Editor’s note: Ezra Gottheil of Technology Business Research explains how Dell Technologies is shaping its future around the Internet of Things. This is the first of a two-part report.
Dell Technologies (NYSE: DVMT) put the spotlight on Internet of Things (IoT) at a two‐day media and analyst event in New York City. Dell is using IoT effectively to tell its corporate story. One year after the Dell EMC merger, the sprawling and diverse company presents, in its messaging at least, a coherent vision of a comprehensive provider of IT infrastructure products and services. Providing infrastructure for IoT is in keeping with Dell’s vision of the company’s future role, a role Dell has been describing for some time: Dell helps IT be flexible and responsive to the rapidly evolving needs of innovative new applications of technology in business. Specifically, IoT makes the best case for a distributed fluid infrastructure. TBR believes the company’s new emphasis on IoT will help drive additional growth, not just for IoT, but for the whole collection of innovations often termed digital transformation.

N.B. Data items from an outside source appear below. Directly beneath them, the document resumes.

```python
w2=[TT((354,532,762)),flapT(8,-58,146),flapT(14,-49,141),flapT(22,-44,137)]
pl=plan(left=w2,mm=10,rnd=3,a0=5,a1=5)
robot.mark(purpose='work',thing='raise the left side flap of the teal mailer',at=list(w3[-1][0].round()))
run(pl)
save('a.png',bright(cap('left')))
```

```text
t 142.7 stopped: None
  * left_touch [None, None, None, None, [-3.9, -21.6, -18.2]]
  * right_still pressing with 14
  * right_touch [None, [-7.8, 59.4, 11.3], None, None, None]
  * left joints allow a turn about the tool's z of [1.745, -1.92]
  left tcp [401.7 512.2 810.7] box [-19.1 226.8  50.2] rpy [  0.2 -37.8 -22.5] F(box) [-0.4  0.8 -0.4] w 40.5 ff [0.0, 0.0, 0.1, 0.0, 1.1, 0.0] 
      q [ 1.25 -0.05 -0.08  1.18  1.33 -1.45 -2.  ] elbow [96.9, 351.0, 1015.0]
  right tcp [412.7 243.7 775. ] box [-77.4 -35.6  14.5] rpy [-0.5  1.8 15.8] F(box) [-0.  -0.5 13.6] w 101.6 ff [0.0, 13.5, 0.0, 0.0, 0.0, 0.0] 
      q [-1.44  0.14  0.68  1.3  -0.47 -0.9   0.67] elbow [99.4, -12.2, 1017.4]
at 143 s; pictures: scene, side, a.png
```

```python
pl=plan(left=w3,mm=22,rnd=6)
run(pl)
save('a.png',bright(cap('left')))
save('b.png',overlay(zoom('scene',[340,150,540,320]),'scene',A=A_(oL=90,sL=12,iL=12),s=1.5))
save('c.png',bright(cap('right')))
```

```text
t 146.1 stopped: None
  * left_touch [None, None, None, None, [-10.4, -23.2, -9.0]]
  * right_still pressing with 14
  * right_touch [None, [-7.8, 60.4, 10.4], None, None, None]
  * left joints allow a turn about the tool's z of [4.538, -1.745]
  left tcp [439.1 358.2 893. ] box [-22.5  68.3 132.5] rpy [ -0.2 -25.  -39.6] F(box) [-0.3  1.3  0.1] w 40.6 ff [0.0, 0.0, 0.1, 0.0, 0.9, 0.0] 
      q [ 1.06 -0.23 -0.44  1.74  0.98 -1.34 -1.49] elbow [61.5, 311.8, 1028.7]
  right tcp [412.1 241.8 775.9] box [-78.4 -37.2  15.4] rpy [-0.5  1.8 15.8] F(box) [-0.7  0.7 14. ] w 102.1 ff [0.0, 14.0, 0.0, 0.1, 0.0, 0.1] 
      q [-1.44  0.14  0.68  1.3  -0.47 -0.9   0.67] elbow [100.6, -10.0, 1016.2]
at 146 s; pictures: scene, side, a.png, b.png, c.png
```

This approach benefits Dell in two ways: by driving IoT business, and by creating a template for other innovative technologies. CEO Michael Dell defined Dell’s offering as “IT infrastructure for IoT.” The same infrastructure will serve for many other new applications, such as the ones often subsumed under digital transformation. TBR believes that in many organizations, IoT adoption will lead to additional applications, both IoT and non‐IoT. If Dell can establish itself as a customer’s IT vendor for IoT, it will probably be selected as the vendor for other digital transformation applications.
Innovation infrastructure is Dell’s avenue to future growth; PCs, infrastructure hardware and software, and services are the company’s current business. The company reported continued growth in PC revenue and profit, despite a stagnant global market. Like its main competitors HP Inc. (NYSE: HPQ) and Lenovo, Dell benefits from consolidation in the PC industry, and in 2Q17 the company claimed first place in revenue and profit, if not in market share. Dell reported success in expanding consumer sales in gaming PCs and workstations, as well as expanding consumer sales in seven additional countries. TBR believes the company has adopted an overall strategy of concentrating its investments in both specific markets and specific PC features, and that this strategy is paying off.
Dell’s IoT‐driven architecture: From edge to cloud via the ‘distributed core’
The trend in recent years has been the ongoing concentration of compute and storage assets in the cloud. TBR believes that IoT’s requirements have led to a more decentralized architecture, or a multi‐tier architecture we have referred to as “hybrid IoT.” At the New York event, Dell presented its version of this decentralized approach, which includes three main tiers: the edge, the distributed core and the cloud:
The edge includes devices and sensors, as well as gateways, PCs or small servers that connect to devices and act on incoming data. In many cases, summarized data is forwarded to other on‐premises servers, to remote servers or to the cloud.
The distributed core is Dell’s term for on‐premises servers, either in data centers or distributed to be closer to the data and the edge.
The cloud includes the public cloud, hosted private clouds and on‐premises private clouds.
Where data is stored and processed depends on the application. Transmission and storage of large quantities of data, such as the direct readout from device sensors, is expensive and often unnecessary. Transmitting all data to the cloud for analysis and reaction may introduce unwanted delays (latencies). Increasingly, edge processing both reacts to and summarizes data. Data from IoT installations is often merged with other data, including both centralized company data and data from other edge applications.
The Dell architectural vision is one in which data and processing can be located wherever is best for the application. Virtualization and cloud software make it easy to relocate data and processing as requirements change. While Dell participates in all three tiers, the company’s greatest interests are in the edge and distributed core, which play to the company’s strengths in building computation and storage devices of all sizes and specifications, including edge gateways. Dell wants to play well with the cloud, but make the “distributed core” and edge more attractive for many applications.
Because IoT solutions are more diverse than other types of applications, and because IoT incorporates edge devices capable of generating enormous quantities of data, an IoT infrastructure architecture should be very flexible, with the ability to adjust capacity quickly. IoT potentially makes the greatest demands on infrastructure, so an architecture that can handle multiple IoT solutions is capable of handling most other application requirements. This is one reason for Dell’s use of IoT to represent its innovation infrastructure initiative; the other reason is that IoT is now top‐of‐mind for both management and IT.